Novel diets were likely the primary driver of observed microbiome changes in captivity (18). For captive animals, we replaced diverse PSC-rich natural diets with simple, nontoxic, alfalfa-based chow. On this chow, microbiome variation attributed to past natural diets declined, as did the abundance of taxa in families known to degrade PSCs (e.g., Coriobacteriales, Eggerthellaceae, and Oxalobacteriaceae) (35, 52). This suggests that these taxa are lost in the absence of direct selection from PSCs and other natural diet components. However, it should be noted that these taxa could be maintained at low levels (i.e., below our detection threshold) and recover when preferred resources become available (17, 53). Such storage effects play a key role in maintaining diverse communities of free-living species (54), and might also help maintain diverse symbiont assemblages that allow hosts to recover from perturbation, undergo niche expansion, and acclimate to changing environments (44).
While the structuring effects of diet declined in captivity, geographic effects persisted. Geographic structuring is commonly seen in vertebrate microbiomes (e.g., (refs. 27, 55, 56), potentially due to drift, in situ diversification, or different local selective pressures (26). Geographic effects could reflect exposure to transient environmental microbes through activities such as foraging or grooming (56). However, persistence of geographic patterns in captive woodrats indicates that animals retained site-specific microbes, suggesting that these symbionts contribute to core microbiome functions. Alternatively, some retained geographic effects might reflect population-level genetic differences that influenced bacterial filtering.
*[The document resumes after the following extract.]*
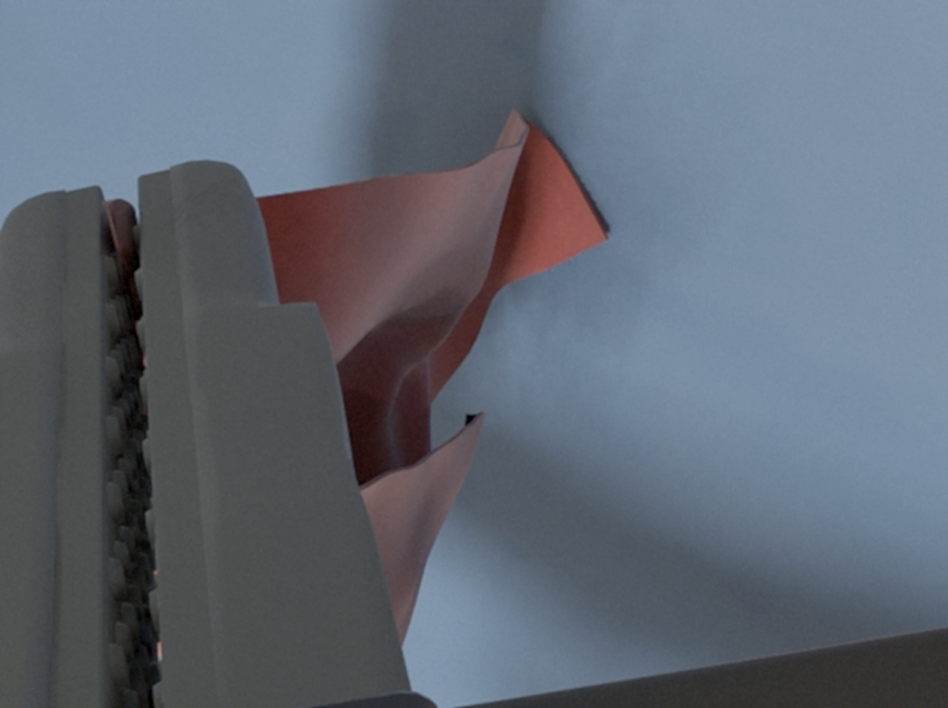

Although efforts were taken to minimize genetic differences within species (e.g., N. lepida were all derived from the same clade (2A) (57), genetic differences between populations, and even single genes (58), can alter microbiome structure (11). While studies in wild house mice suggest that the effects of geography are stronger than those of host population structure (27), as patterns observed in captive woodrats are likely influenced by the microbial communities that animals assembled in the wild, woodrats from each population would need to be reared under conditions where microbial inputs are fully controlled to differentiate the effects of exposure and host filtering.
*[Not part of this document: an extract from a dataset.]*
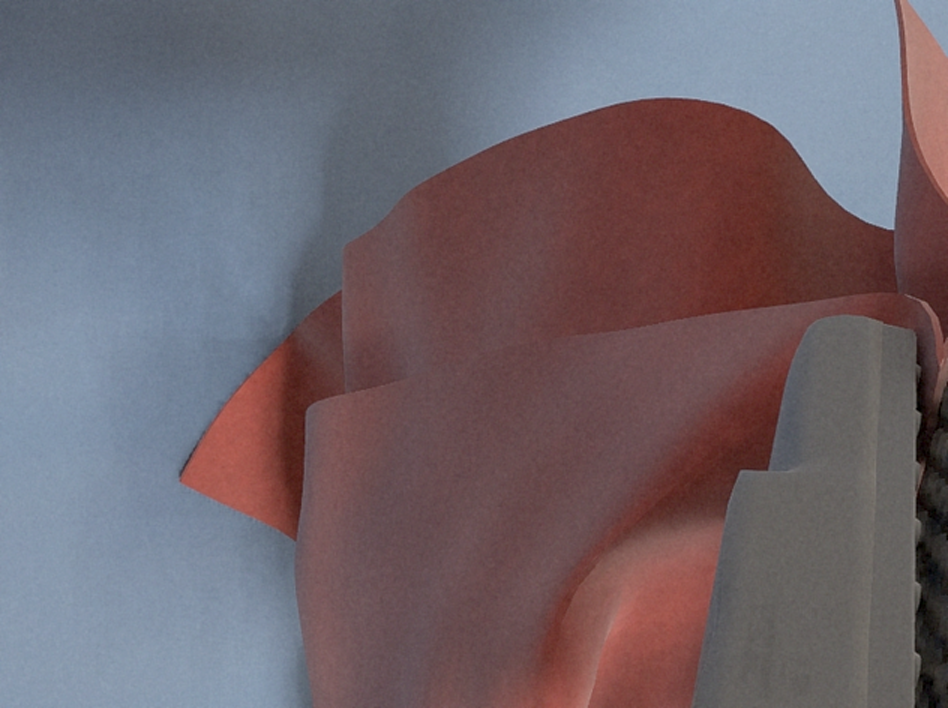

Although captivity altered microbial communities, woodrat populations still retained distinct microbiomes under these conditions. Removing animals from natural habitats reduced environmental and dietary variation, revealing the extent to which host genetics mediate microbiome structure (8). In captivity, congruence between the host and microbial community dendrograms increased, underscoring the fact that environmental differences can obscure patterns of phylosymbiosis, perhaps explaining why this pattern is observed in many, but not all, mammalian clades (5, 9, 59). In general, congruence between host phylogeny and microbial community structure will only establish and persist if selection favors certain community members enough to overcome the alternative selective and stochastic effects of diet and environment, as well as other neutral processes. For some systems, the structuring effects of host genetics might only be detectable when other sources of microbiome variation are reduced, highlighting a potential utility of captive studies.
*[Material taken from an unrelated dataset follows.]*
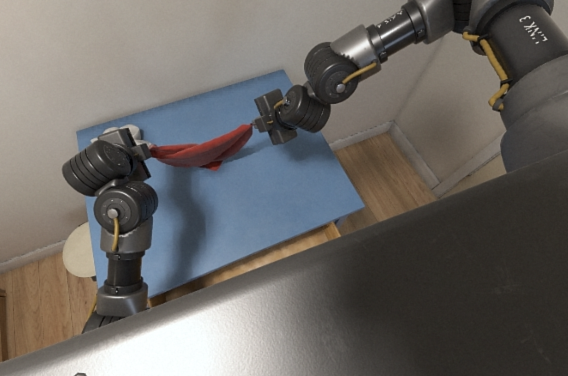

While differences in host phylogeny, diet, and geography explain substantial amounts of microbiome variation, neutral processes like dispersal and ecological drift also contribute to the observed differences across hosts. Stochastic processes alone explain a substantial amount of microbiome structure for model organisms under controlled conditions (30), as well as for a population of wild house mice (31). Across wild woodrats, ∼55% of ASVs occurred at frequencies predicted by neutral assembly processes, suggesting that for these neutral taxa, all woodrats are equally accessible and colonizable. Thus, neutral processes should be considered when investigating the forces that sculpt host-associated microbiomes (31). However, in contrast to more homogenous systems, the neutral model was a relatively poor fit for microbiota samples from wild woodrats with diverse diets and genotypes.
Neutral models also allow recognition of microbial ASVs that are more or less widespread than predicted. A number of taxa were identified as “overrepresented.” These taxa may be beneficial and, due to their ability to provide important metabolic functions, are potentially maintained by deterministic processes, such as host selection. Alternatively, higher prevalence in overrepresented taxa may reflect greater dispersion capabilities, or association with dietary plants. For example, in our study, the majority of spore-forming, anaerobic Clostridia were found to be overrepresented, consistent with the hypothesis that spore-forming bacteria are more transmissible. A much smaller, more taxonomically restricted set of “underrepresented” ASVs occurred less frequently than expected, showing distribution patterns consistent with being selected against (e.g., pathogens). Alternatively, these underrepresented ASVs could be associated with specific sites, diets, or host genotypes, because they provide distinct, beneficial metabolic functions to specific populations of animals. For example, several of the microbial families that were underrepresented in our analysis are known to contribute to fiber digestion [Ruminococcaceae, Prevotellaceae (44, 60) and associated hydrogen metabolism Desulfovibrionaceae (61)]. Increasing our understanding of the influence of deterministic processes in the maintenance of microbes should enhance our ability to identify functionally important members of microbial communities.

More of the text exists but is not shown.